A new review paper called “ESD Reviews: mechanisms, evidence, and impacts of climate tipping elements” was published online a few weeks ago and assessed the latest science on risks and impacts of various tipping elements. In the last video, here, and in the next video I chat about the risks of these tipping elements. The discussion includes the usual suspects:

  • Ice melt,
  • AMOC shutdown (other posts, on AMOC, here)
  • Methane release from hydrated and permafrost,
  • Amazon forest collapse, etc., but significantly included a new one called
  • Stratospheric cloud deck evaporation.

Ref: ‘ESD Reviews: Mechanisms, Evidence, and Impacts of Climate Tipping Elements‘, Seaver Wang and Zeke Hausfather.  The Breakthrough Institute, Oakland, USA, Received: 26 Mar, Accepted for review: 20 Apr, Discussion started: 21 Apr 2020.

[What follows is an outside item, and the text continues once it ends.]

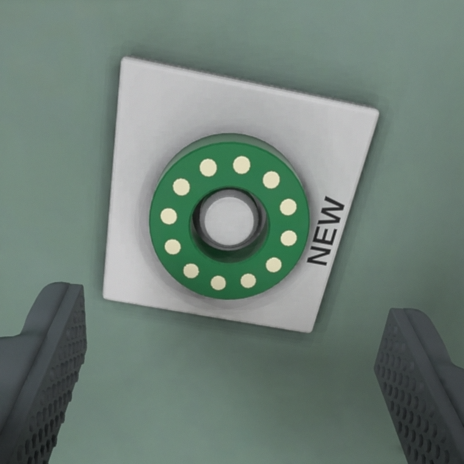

Abstract:  ‘Increasing attention is focusing upon climate tipping elements – large-scale earth systems anticipated to respond through positive feedbacks to anthropogenic climate change by shifting towards new long-term states. In some but not all cases, such changes could produce additional greenhouse gas emissions or radiative forcing that could compound global warming. Developing greater understanding of tipping elements is important for predicting future climate risks. Here we review mechanisms, predictions, impacts, and knowledge gaps associated with ten notable climate tipping elements.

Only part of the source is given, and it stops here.